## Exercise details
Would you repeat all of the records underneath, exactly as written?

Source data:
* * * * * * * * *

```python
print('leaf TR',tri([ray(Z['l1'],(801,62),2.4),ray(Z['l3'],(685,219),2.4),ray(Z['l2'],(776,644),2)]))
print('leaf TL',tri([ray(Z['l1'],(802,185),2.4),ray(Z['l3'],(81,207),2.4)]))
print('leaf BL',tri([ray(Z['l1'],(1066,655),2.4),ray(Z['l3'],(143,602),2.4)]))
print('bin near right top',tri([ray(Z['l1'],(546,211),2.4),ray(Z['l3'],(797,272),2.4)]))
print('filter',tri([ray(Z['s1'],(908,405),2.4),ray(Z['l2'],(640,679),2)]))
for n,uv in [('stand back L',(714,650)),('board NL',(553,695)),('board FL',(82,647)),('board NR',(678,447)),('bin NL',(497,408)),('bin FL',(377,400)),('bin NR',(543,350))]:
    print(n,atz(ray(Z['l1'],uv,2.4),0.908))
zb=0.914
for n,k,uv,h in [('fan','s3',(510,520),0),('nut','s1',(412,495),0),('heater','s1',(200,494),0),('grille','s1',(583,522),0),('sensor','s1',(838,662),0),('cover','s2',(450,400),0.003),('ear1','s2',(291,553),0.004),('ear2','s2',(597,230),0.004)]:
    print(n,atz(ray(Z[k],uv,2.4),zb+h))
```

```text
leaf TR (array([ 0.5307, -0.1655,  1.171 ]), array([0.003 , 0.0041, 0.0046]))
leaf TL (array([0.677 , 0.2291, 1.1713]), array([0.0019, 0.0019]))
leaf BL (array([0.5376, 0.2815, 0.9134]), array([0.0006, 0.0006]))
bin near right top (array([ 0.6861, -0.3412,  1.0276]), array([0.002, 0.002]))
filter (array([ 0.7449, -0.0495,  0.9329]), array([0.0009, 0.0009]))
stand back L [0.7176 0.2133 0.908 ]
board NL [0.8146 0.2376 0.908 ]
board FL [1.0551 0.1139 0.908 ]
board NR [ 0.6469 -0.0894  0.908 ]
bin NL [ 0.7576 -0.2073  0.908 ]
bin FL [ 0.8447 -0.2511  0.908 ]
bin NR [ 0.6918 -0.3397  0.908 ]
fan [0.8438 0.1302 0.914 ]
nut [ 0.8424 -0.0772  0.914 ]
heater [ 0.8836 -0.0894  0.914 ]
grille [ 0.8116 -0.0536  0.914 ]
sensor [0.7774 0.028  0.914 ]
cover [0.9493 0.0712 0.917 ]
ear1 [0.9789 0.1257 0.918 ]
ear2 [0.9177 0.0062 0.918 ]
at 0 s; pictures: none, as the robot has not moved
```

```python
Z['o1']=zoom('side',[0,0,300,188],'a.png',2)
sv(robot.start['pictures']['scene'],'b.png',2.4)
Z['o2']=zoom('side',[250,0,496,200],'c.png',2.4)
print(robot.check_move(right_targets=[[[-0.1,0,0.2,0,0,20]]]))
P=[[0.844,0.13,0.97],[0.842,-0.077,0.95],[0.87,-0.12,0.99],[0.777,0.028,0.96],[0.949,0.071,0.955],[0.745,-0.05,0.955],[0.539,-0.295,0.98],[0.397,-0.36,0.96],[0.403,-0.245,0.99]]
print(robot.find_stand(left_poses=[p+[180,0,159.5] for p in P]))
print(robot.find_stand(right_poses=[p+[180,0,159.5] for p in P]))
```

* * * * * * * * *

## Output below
```python
print('leaf TR',tri([ray(Z['l1'],(801,62),2.4),ray(Z['l3'],(685,219),2.4),ray(Z['l2'],(776,644),2)]))
print('leaf TL',tri([ray(Z['l1'],(802,185),2.4),ray(Z['l3'],(81,207),2.4)]))
print('leaf BL',tri([ray(Z['l1'],(1066,655),2.4),ray(Z['l3'],(143,602),2.4)]))
print('bin near right top',tri([ray(Z['l1'],(546,211),2.4),ray(Z['l3'],(797,272),2.4)]))
print('filter',tri([ray(Z['s1'],(908,405),2.4),ray(Z['l2'],(640,679),2)]))
for n,uv in [('stand back L',(714,650)),('board NL',(553,695)),('board FL',(82,647)),('board NR',(678,447)),('bin NL',(497,408)),('bin FL',(377,400)),('bin NR',(543,350))]:
    print(n,atz(ray(Z['l1'],uv,2.4),0.908))
zb=0.914
for n,k,uv,h in [('fan','s3',(510,520),0),('nut','s1',(412,495),0),('heater','s1',(200,494),0),('grille','s1',(583,522),0),('sensor','s1',(838,662),0),('cover','s2',(450,400),0.003),('ear1','s2',(291,553),0.004),('ear2','s2',(597,230),0.004)]:
    print(n,atz(ray(Z[k],uv,2.4),zb+h))
```

```text
leaf TR (array([ 0.5307, -0.1655,  1.171 ]), array([0.003 , 0.0041, 0.0046]))
leaf TL (array([0.677 , 0.2291, 1.1713]), array([0.0019, 0.0019]))
leaf BL (array([0.5376, 0.2815, 0.9134]), array([0.0006, 0.0006]))
bin near right top (array([ 0.6861, -0.3412,  1.0276]), array([0.002, 0.002]))
filter (array([ 0.7449, -0.0495,  0.9329]), array([0.0009, 0.0009]))
stand back L [0.7176 0.2133 0.908 ]
board NL [0.8146 0.2376 0.908 ]
board FL [1.0551 0.1139 0.908 ]
board NR [ 0.6469 -0.0894  0.908 ]
bin NL [ 0.7576 -0.2073  0.908 ]
bin FL [ 0.8447 -0.2511  0.908 ]
bin NR [ 0.6918 -0.3397  0.908 ]
fan [0.8438 0.1302 0.914 ]
nut [ 0.8424 -0.0772  0.914 ]
heater [ 0.8836 -0.0894  0.914 ]
grille [ 0.8116 -0.0536  0.914 ]
sensor [0.7774 0.028  0.914 ]
cover [0.9493 0.0712 0.917 ]
ear1 [0.9789 0.1257 0.918 ]
ear2 [0.9177 0.0062 0.918 ]
at 0 s; pictures: none, as the robot has not moved
```

```python
Z['o1']=zoom('side',[0,0,300,188],'a.png',2)
sv(robot.start['pictures']['scene'],'b.png',2.4)
Z['o2']=zoom('side',[250,0,496,200],'c.png',2.4)
print(robot.check_move(right_targets=[[[-0.1,0,0.2,0,0,20]]]))
P=[[0.844,0.13,0.97],[0.842,-0.077,0.95],[0.87,-0.12,0.99],[0.777,0.028,0.96],[0.949,0.071,0.955],[0.745,-0.05,0.955],[0.539,-0.295,0.98],[0.397,-0.36,0.96],[0.403,-0.245,0.99]]
print(robot.find_stand(left_poses=[p+[180,0,159.5] for p in P]))
print(robot.find_stand(right_poses=[p+[180,0,159.5] for p in P]))
```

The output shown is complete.